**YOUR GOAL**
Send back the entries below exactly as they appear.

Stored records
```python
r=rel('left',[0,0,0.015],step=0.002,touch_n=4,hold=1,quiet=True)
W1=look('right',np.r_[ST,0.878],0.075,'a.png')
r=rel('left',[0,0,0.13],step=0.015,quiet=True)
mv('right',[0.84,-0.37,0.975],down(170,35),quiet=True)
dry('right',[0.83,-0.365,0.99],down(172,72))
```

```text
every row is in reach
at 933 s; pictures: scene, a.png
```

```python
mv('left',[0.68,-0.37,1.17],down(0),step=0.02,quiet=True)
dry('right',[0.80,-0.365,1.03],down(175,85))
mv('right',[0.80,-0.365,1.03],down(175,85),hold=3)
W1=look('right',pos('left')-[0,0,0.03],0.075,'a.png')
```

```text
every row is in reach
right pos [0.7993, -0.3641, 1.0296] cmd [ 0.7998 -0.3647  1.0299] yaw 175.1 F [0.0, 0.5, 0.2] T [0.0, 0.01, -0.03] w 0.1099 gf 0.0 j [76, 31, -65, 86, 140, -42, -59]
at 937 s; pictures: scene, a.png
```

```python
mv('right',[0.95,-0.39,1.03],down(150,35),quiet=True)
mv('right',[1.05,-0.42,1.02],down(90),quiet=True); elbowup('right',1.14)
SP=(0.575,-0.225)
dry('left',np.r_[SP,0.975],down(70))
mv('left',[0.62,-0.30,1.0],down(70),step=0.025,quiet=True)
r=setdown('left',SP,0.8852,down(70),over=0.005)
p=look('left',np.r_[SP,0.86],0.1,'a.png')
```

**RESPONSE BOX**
```python
r=rel('left',[0,0,0.015],step=0.002,touch_n=4,hold=1,quiet=True)
W1=look('right',np.r_[ST,0.878],0.075,'a.png')
r=rel('left',[0,0,0.13],step=0.015,quiet=True)
mv('right',[0.84,-0.37,0.975],down(170,35),quiet=True)
dry('right',[0.83,-0.365,0.99],down(172,72))
```

```text
every row is in reach
at 933 s; pictures: scene, a.png
```

```python
mv('left',[0.68,-0.37,1.17],down(0),step=0.02,quiet=True)
dry('right',[0.80,-0.365,1.03],down(175,85))
mv('right',[0.80,-0.365,1.03],down(175,85),hold=3)
W1=look('right',pos('left')-[0,0,0.03],0.075,'a.png')
```

```text
every row is in reach
right pos [0.7993, -0.3641, 1.0296] cmd [ 0.7998 -0.3647  1.0299] yaw 175.1 F [0.0, 0.5, 0.2] T [0.0, 0.01, -0.03] w 0.1099 gf 0.0 j [76, 31, -65, 86, 140, -42, -59]
at 937 s; pictures: scene, a.png
```

```python
mv('right',[0.95,-0.39,1.03],down(150,35),quiet=True)
mv('right',[1.05,-0.42,1.02],down(90),quiet=True); elbowup('right',1.14)
SP=(0.575,-0.225)
dry('left',np.r_[SP,0.975],down(70))
mv('left',[0.62,-0.30,1.0],down(70),step=0.025,quiet=True)
r=setdown('left',SP,0.8852,down(70),over=0.005)
p=look('left',np.r_[SP,0.86],0.1,'a.png')
```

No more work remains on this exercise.